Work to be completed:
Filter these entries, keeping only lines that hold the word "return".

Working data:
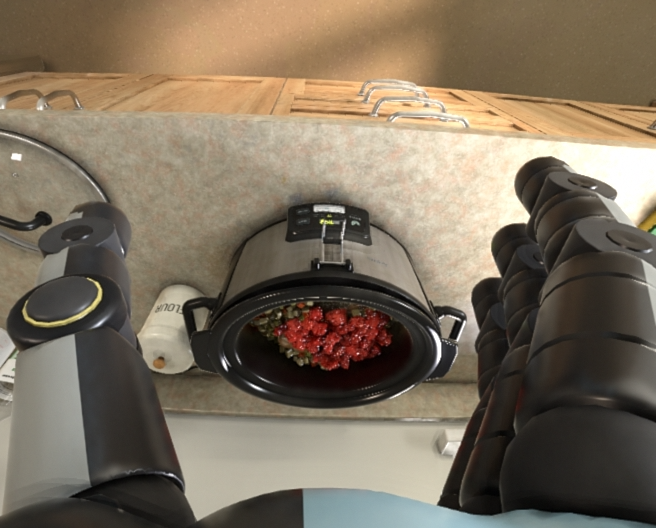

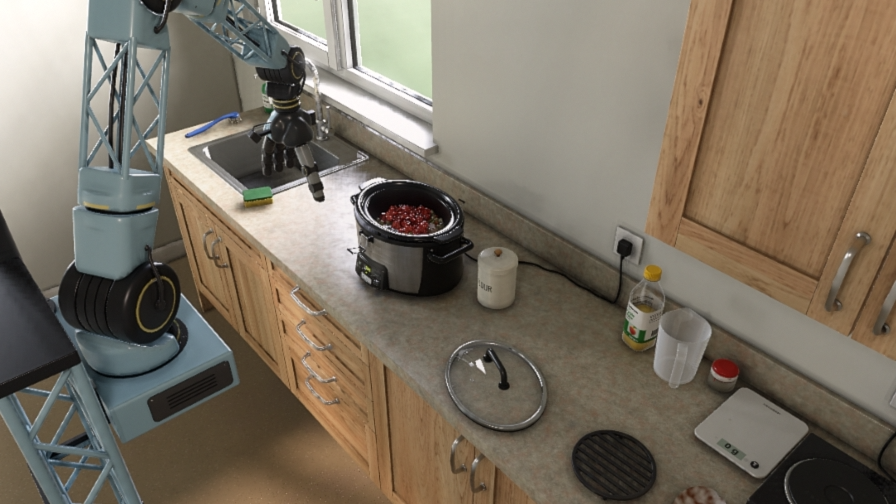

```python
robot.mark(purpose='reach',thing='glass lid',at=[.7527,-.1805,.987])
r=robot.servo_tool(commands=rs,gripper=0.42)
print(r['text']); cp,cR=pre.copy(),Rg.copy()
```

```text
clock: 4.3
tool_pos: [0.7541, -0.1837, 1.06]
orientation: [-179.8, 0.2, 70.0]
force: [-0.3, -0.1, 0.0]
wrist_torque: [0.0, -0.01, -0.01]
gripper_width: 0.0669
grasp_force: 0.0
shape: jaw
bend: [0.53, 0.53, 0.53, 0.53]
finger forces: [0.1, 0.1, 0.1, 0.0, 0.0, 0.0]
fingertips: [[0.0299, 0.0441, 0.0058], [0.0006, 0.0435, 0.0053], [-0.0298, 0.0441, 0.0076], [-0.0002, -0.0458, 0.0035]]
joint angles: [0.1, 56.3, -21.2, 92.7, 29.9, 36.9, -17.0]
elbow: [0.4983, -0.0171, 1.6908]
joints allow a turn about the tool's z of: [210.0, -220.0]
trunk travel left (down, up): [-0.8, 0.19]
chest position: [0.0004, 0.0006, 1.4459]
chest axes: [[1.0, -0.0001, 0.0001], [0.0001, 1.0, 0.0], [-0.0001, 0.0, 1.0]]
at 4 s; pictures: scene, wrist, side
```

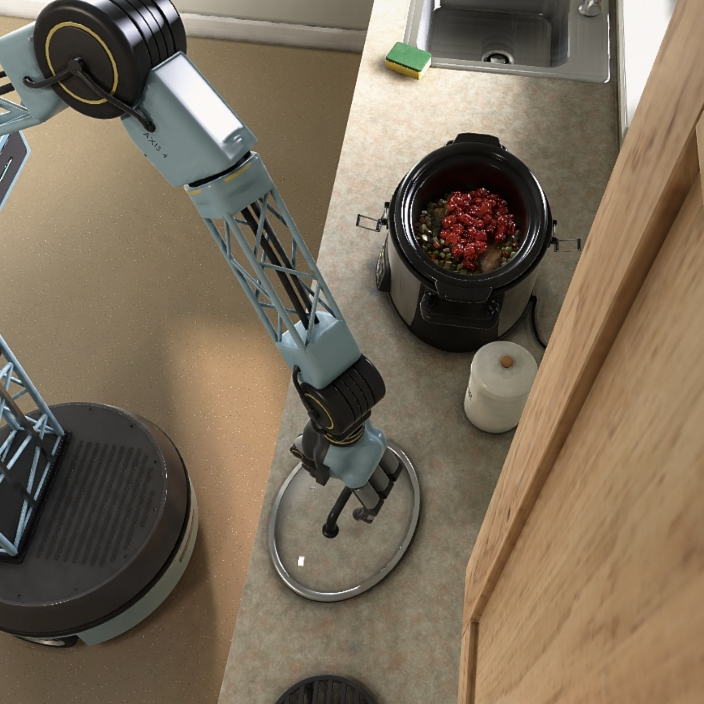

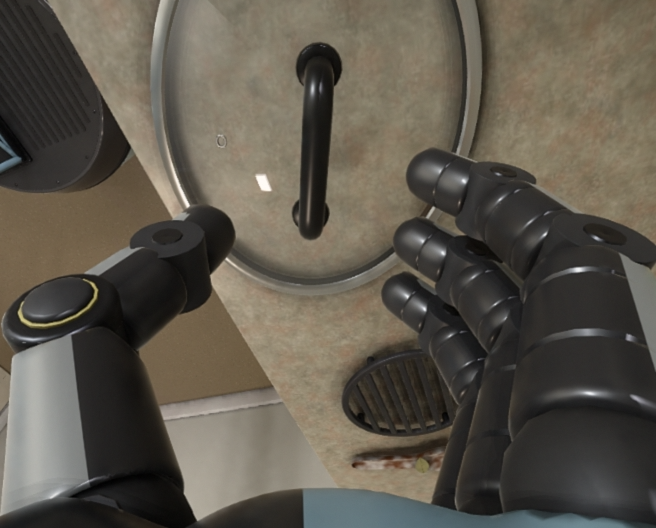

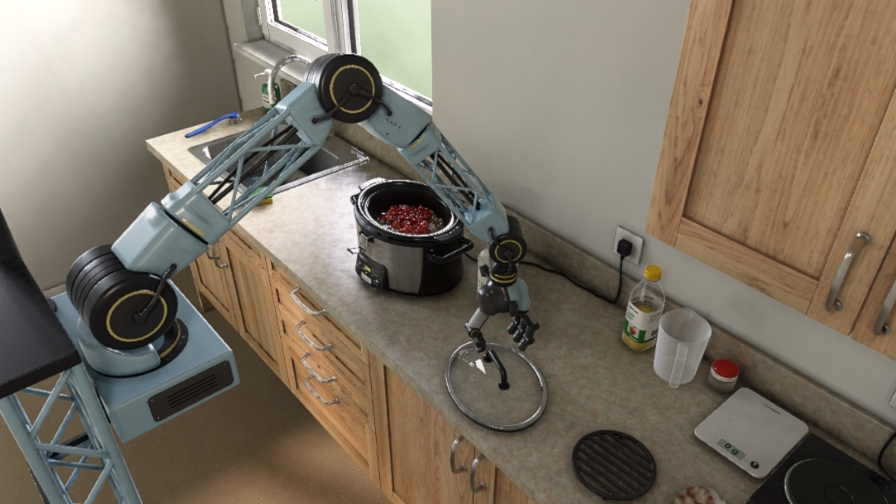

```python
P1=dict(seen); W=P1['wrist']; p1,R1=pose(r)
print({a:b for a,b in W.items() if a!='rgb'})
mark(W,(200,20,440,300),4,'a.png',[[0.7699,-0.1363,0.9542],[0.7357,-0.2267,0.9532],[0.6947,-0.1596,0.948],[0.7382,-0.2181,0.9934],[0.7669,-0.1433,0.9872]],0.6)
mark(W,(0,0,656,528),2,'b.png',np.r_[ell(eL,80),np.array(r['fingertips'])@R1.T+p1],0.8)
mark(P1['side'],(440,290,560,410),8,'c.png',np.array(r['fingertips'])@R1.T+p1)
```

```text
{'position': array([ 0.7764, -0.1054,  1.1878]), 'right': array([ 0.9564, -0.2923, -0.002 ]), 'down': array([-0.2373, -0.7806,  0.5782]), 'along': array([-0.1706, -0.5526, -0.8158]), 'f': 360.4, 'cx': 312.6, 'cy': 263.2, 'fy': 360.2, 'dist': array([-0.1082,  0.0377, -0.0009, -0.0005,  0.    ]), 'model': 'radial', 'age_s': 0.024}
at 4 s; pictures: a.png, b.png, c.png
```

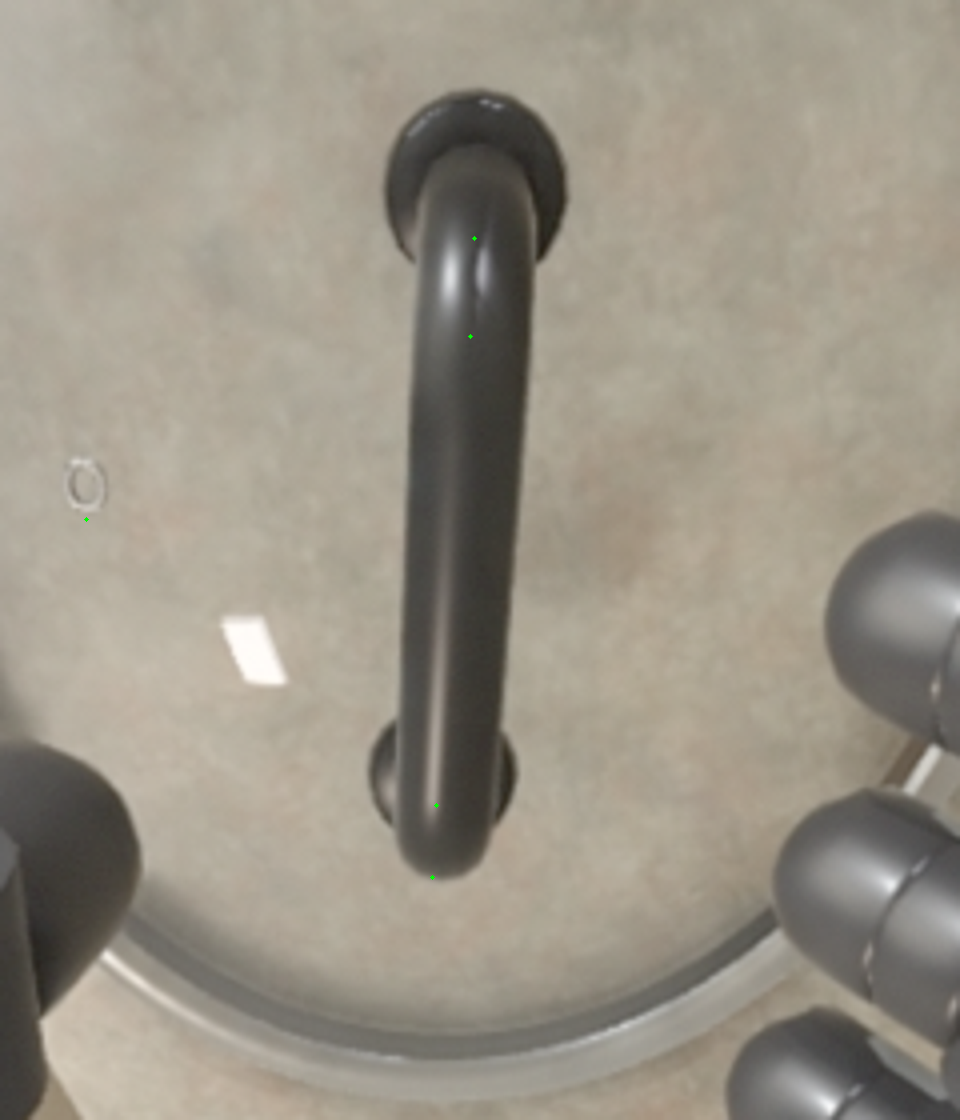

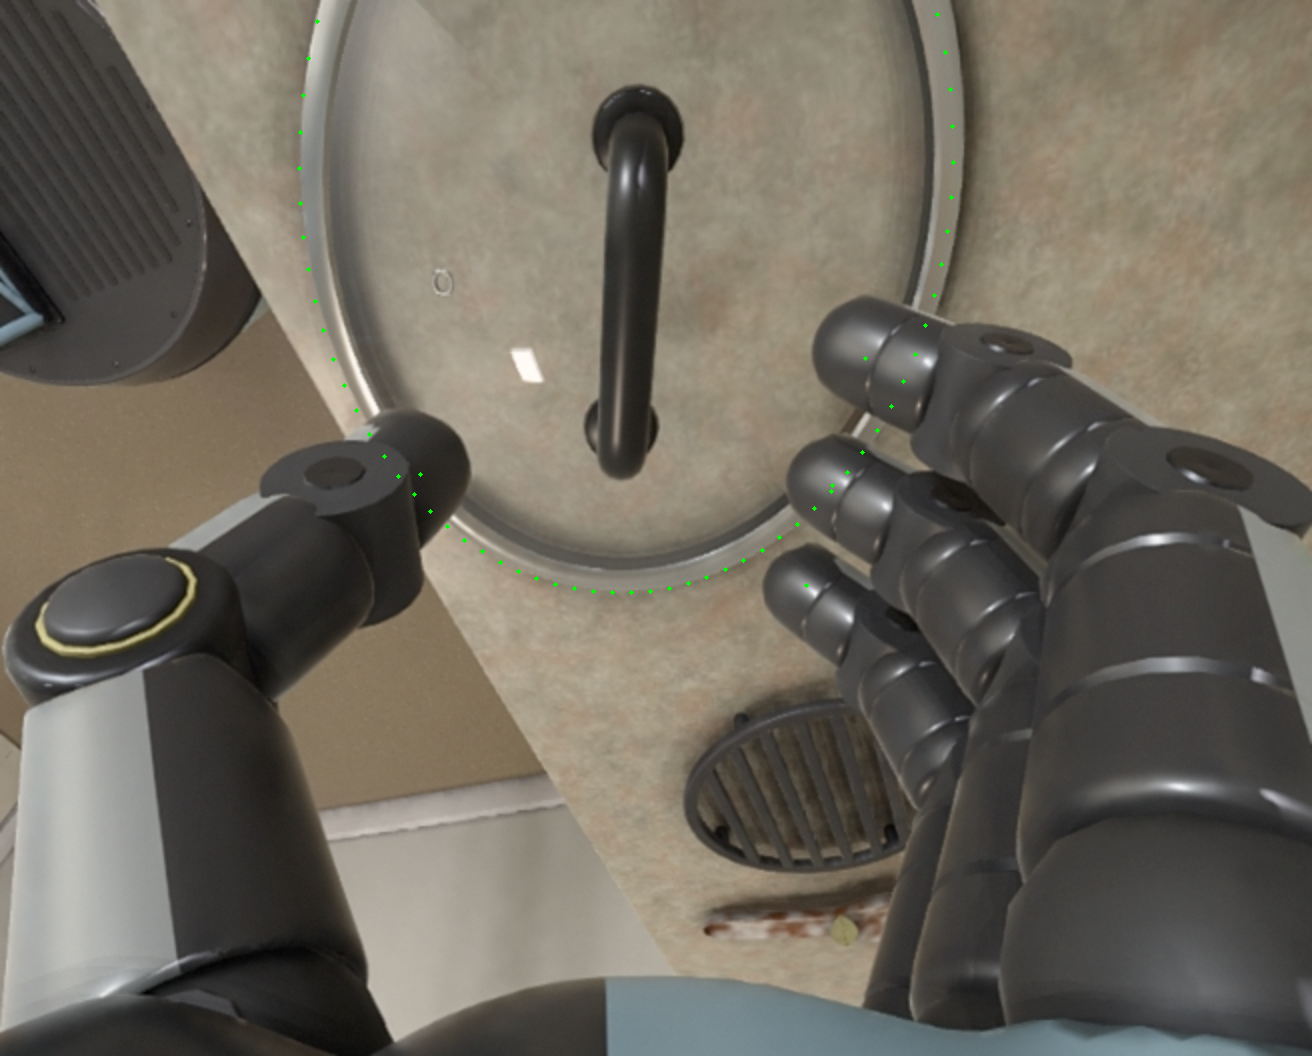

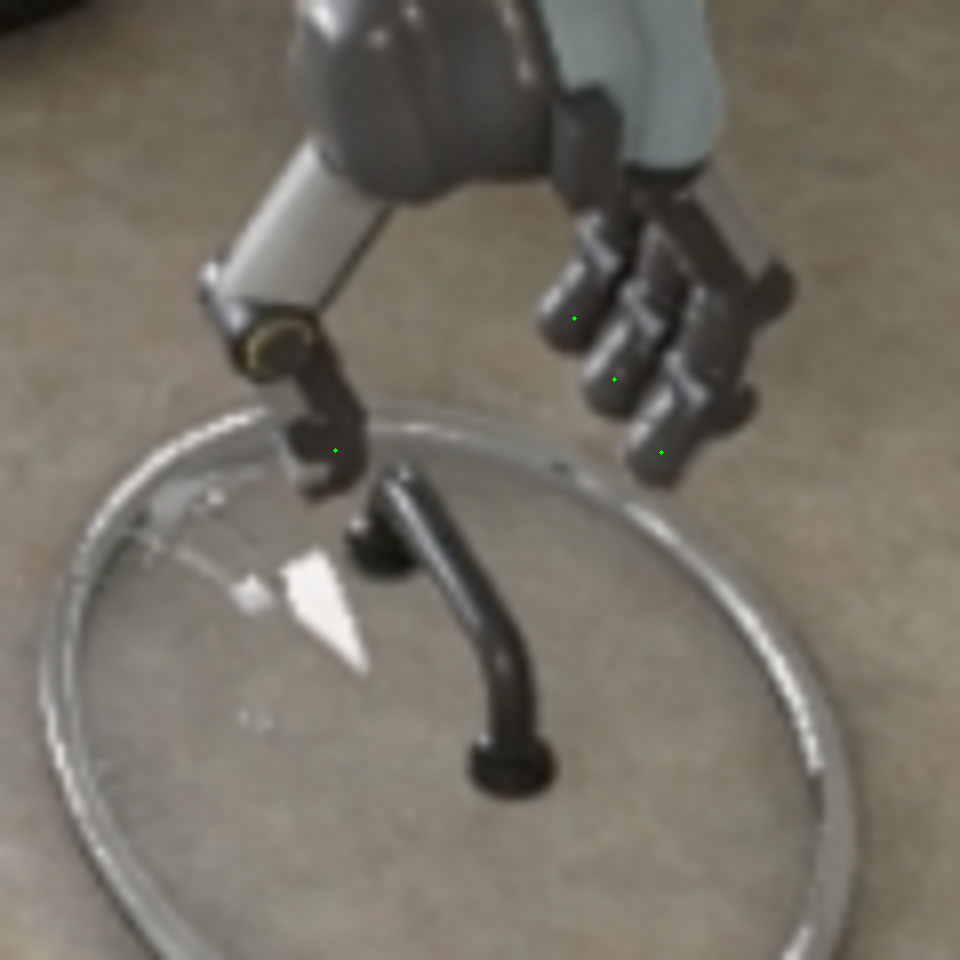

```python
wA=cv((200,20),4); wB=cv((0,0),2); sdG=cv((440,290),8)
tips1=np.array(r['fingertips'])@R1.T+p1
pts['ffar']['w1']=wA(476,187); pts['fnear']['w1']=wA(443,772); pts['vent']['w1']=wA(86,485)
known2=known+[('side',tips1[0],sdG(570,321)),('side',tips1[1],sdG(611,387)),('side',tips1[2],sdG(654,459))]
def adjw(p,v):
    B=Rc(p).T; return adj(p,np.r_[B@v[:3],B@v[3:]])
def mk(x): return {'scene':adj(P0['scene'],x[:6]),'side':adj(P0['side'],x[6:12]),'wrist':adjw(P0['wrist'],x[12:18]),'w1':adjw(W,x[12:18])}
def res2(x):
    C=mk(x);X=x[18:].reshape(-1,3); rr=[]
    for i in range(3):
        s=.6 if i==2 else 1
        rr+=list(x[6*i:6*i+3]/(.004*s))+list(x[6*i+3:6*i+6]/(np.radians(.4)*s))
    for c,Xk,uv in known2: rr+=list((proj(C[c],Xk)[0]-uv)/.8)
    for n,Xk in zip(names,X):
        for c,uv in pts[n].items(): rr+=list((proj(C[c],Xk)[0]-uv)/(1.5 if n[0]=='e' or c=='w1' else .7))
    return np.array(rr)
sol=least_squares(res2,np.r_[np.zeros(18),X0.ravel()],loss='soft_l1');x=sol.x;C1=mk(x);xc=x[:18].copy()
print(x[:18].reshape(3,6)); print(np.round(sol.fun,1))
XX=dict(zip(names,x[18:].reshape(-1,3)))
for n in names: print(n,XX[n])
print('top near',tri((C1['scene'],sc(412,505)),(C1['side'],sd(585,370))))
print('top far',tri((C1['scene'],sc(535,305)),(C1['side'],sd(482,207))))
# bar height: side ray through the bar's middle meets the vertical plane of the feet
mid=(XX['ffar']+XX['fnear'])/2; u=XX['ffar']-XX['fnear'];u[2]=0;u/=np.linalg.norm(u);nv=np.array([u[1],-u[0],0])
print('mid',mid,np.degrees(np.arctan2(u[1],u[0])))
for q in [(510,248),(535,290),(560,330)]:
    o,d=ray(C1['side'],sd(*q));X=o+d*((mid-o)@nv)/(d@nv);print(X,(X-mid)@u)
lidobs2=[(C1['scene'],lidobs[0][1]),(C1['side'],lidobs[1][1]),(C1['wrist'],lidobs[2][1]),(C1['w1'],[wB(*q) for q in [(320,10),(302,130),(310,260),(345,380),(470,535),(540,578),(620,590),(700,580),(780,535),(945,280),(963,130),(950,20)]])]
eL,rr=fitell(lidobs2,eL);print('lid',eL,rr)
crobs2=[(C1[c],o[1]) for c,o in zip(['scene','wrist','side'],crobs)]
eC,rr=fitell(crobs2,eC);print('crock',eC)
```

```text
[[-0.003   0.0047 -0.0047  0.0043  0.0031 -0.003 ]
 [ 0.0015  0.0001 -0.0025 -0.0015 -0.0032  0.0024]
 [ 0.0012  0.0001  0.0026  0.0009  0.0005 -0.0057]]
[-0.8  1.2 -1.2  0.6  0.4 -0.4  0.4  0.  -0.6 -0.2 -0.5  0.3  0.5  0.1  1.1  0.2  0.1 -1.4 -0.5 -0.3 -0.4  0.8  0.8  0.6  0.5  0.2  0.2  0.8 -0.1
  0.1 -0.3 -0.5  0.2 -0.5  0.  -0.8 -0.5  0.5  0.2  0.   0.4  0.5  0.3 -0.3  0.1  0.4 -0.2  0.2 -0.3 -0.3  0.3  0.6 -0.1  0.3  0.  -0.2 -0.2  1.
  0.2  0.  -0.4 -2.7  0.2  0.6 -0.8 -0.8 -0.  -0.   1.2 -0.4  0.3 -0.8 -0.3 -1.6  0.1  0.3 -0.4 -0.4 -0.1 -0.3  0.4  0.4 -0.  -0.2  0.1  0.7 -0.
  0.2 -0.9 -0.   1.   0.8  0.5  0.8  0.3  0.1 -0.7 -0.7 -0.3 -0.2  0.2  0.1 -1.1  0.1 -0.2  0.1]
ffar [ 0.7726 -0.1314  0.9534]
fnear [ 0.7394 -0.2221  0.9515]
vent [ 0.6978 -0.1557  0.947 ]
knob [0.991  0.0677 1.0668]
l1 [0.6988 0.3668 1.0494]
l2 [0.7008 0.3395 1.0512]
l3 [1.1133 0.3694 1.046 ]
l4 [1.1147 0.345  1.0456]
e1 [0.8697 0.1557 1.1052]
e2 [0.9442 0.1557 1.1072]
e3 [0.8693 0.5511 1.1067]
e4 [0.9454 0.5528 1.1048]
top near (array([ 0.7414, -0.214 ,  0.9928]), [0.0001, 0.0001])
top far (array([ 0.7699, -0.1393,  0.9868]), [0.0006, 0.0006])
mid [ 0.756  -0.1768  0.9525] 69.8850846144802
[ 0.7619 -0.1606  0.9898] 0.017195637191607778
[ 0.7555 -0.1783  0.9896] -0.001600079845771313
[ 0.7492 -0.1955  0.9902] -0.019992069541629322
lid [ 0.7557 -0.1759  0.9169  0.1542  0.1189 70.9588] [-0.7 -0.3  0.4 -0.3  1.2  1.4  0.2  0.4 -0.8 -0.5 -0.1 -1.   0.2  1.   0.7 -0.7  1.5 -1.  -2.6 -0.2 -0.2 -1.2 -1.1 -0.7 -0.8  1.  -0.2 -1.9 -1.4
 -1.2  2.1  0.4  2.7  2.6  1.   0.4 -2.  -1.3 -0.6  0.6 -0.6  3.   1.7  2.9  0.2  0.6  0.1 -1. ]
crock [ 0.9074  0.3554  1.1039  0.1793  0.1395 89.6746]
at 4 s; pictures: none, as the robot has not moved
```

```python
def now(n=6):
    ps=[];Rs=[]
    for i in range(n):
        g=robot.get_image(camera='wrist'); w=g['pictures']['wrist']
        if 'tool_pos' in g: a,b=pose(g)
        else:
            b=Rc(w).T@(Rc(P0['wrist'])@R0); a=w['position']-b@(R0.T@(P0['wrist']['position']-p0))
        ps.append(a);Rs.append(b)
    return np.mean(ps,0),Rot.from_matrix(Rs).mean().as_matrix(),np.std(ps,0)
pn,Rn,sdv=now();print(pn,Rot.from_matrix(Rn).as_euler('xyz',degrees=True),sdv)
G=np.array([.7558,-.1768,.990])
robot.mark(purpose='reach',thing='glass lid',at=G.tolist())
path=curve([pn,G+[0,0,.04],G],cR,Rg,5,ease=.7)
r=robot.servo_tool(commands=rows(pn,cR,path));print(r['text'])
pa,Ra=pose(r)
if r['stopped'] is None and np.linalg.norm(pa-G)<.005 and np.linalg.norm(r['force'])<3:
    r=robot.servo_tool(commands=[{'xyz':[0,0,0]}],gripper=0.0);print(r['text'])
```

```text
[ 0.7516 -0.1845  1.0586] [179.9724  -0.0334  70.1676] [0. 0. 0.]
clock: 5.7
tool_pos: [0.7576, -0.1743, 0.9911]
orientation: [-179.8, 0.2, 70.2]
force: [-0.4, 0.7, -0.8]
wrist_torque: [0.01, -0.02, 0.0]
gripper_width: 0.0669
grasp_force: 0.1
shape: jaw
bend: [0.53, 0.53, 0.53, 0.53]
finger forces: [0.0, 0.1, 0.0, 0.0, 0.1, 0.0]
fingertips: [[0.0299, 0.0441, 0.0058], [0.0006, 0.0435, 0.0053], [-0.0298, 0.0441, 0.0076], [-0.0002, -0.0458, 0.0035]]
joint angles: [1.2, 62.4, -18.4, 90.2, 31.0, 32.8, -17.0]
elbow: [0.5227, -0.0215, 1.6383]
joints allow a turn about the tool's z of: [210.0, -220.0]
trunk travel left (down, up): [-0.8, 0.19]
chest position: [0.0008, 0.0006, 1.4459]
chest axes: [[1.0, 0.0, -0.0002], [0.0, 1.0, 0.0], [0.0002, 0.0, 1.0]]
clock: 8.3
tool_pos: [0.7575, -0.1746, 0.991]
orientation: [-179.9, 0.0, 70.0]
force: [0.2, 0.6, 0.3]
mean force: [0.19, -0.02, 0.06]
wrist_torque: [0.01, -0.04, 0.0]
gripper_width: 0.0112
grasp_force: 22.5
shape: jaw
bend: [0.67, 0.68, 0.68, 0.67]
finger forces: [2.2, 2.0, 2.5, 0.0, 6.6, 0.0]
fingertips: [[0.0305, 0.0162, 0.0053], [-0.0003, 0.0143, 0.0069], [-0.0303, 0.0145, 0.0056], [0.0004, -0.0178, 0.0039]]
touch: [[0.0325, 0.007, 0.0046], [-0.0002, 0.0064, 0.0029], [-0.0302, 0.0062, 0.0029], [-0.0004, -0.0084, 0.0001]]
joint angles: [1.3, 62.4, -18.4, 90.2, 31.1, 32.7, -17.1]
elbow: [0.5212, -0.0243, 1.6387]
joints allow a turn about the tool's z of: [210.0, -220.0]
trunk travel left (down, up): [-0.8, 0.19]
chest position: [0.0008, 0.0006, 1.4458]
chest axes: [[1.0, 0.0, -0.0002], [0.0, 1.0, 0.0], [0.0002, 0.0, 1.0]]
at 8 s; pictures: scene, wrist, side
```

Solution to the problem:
    B=Rc(p).T; return adj(p,np.r_[B@v[:3],B@v[3:]])
def mk(x): return {'scene':adj(P0['scene'],x[:6]),'side':adj(P0['side'],x[6:12]),'wrist':adjw(P0['wrist'],x[12:18]),'w1':adjw(W,x[12:18])}
    return np.array(rr)
    return np.mean(ps,0),Rot.from_matrix(Rs).mean().as_matrix(),np.std(ps,0)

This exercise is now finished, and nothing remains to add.